Retratos del Tiempo
Para el mito es mejor lo ilógico y lo imposible que lo inverosímil. Aristóteles.

Mecanismos, movimientos, órganos, cables, motores, piezas de ingeniería suspendidas en la atmósfera de la abstracción. Con la reunión de elementos orgánicos y artificiales en un plano, la composición plantea antes de construir, sitúa el espectador dentro de algo que no le revela qué es o en dónde está. La pintura de Silvia Albuixech insiste en hacernos preguntas, nos obliga a entrar en su desarrollo visual para asimilarnos como parte de la obra, para dejarnos convencer por ese espacio. El contraste entre elementos se vuelca en las posibilidades de la pintura, Silvia Albuixech crea pintura para la pintura, de otra forma no es posible ver lo que estamos viendo. Es verosímil para la pintura misma. Mezclar colores, desarrollar formas, incluir elementos, que aunque factibles, desconocemos qué son, nos recuerda que pintar es inventar, crear algo que tiene sentido dentro de las fronteras que establece el lienzo, y que ese desarrollo pictórico es un lenguaje que tenemos que mirar para integrarnos en su código.

RETRATO DE LO QUE NO ES


La abstracción de Albuixech tiene un principio cerebral, es pintura planeada, diseñada, meditada que crece dentro del lienzo. No hay parámetro visual para realizarla, es decir, la realidad no es un punto de partida ni decide cómo son las formas del lenguaje pictórico de Albuixech, lo invoca la pintura, la artista es el medio para materializarlas. Albuixech imagina mientras pinta, piensa pintando, ve en el lienzo. En este desarrollo de las ideas visuales, los que observamos su pintura podemos percibir, sentir y razonar, porque así está pintada la obra, tiene una presencia calculada y otra que es emocional, que implosiona el lienzo, lo hace vibrar. El equilibrio está entre el color y los trazos exactos, milimétricos de las líneas espectrales de luz que tejen urdimbres para estructuras tecnológicas y biológicas, masas que parecen cabellos con movimiento propio y cables entre extensiones metálicas. El fondo saturado en la descomposición de tonalidades invade cada ángulo y hace a la pintura impredecible, le imprime espasmos, palpitaciones. En el Universo los cuerpos celestes flotan dentro de la materia oscura, en las obras de Albuixech los cuerpos están suspendidos en materia de color. Sin el recurso de la perspectiva la pieza tiene profundidad, nos da un primer plano, un corazón del lienzo que es la vida de la obra y un entorno que se desarrolla moviéndose a partir del dominio magnético de este centro. Las transparencias, la pincelada fina, acariciada hace a la obra más abstracta, es etérea, metafísica en el sentido de que su fisicidad carece de densidad. Las obras evolucionan en una secuencia de color que evidencia que Albuixech va sintiendo el lienzo, que tiene una relación sensorial con el color, que planea una línea y la traza con obsesión pero deja que el color hable y detone magentas, azules y en la siguiente pieza experimenta con los verdes para viajar en otra obra hasta los grises.
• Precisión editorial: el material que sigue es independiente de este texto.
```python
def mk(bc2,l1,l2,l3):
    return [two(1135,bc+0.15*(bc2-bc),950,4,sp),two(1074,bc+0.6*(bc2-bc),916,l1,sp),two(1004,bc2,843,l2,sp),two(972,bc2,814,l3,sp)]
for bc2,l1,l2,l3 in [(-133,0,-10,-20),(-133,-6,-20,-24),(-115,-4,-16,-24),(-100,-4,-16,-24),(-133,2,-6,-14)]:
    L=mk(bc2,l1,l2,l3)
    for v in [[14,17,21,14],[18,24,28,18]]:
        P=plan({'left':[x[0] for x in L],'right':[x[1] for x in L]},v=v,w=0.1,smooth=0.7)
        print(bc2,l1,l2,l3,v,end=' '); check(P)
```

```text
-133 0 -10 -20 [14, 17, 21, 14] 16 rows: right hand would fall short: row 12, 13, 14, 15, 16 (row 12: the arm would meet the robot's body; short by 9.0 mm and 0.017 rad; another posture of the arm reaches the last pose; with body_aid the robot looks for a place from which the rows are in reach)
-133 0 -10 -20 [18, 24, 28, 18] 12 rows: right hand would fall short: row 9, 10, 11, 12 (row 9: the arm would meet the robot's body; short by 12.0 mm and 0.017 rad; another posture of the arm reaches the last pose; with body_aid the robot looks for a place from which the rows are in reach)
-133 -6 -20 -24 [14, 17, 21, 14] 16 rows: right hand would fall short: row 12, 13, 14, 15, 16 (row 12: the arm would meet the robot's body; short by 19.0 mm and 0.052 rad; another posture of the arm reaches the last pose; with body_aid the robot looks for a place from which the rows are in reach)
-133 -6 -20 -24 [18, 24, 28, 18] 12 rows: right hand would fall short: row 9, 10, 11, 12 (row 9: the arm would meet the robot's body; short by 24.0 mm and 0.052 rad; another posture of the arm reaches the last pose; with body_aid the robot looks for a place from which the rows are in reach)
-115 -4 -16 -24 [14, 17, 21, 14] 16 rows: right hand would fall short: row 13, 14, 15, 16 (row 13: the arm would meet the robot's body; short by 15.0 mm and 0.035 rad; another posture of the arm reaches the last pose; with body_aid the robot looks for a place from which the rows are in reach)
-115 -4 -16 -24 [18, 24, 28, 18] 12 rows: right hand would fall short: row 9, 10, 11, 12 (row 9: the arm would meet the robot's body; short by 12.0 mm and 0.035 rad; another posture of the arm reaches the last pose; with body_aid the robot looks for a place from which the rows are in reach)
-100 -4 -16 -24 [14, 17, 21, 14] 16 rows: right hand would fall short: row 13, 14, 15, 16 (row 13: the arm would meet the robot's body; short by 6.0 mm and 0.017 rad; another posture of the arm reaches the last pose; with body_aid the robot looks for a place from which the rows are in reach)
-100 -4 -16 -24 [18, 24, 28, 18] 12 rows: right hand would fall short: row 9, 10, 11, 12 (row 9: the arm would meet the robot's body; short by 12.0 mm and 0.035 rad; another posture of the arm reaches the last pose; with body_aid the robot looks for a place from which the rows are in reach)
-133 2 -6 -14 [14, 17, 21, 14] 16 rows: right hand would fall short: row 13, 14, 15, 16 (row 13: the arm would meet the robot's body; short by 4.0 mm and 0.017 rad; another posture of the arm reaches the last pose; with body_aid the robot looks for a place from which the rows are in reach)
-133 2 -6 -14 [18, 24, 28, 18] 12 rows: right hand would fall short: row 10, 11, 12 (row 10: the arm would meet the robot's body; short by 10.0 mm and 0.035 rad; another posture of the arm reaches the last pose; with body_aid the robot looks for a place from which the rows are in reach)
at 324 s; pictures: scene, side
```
Albuixech planea y el lienzo decide, ella escucha y sigue su voz, dialogan, para establecer distintas etapas de una larga conversación. Albuixech regresa a la pieza como en un relato continuado que inició hace años y no sabe cuándo va a terminar.

LO QUE SE MUEVE, PERECE. RETRATOS DEL TIEMPO


La realidad se transforma, deteriora y degrada hasta extinguirse, nuestra mirada también, lo que vemos cambia y cambia cómo lo vemos. Las obras de Albuixech evolucionan en cada mirada, se preservan con su misterio, permanecen como un universo en expansión mientras nosotros nos difuminamos y avanzamos en nuestro camino para dejar de existir. Condenados a no ser, significamos a través de nuestras obras, de lo que hacemos, eso nos posee, nos domina, engañados pensamos que las obras inmortalizan a su creador y no es así, la obra se perpetúa a cambio de nuestra inexistencia. Si vemos al artista en la obra, esa obra está condenada, como él, a desaparecer. Estamos ante la contemplación del arte sin asimilar que eso que vemos sobrevivirá a nuestra efímera mirada, somos testigos pasajeros de su condición imperecedera. El artista pone su vida en la creación, dedica sus sentidos, trabajo y pensamientos para que la obra surja y eso no le da más tiempo, no le da más vida, al contrario, lo consume. La obra es inconclusa, tiene para sí todo el tiempo y su creador es un débil y temporal ser que se agota. Esa es la tragedia del arte: es la eternidad que exige de un hacedor efímero para verlo morir.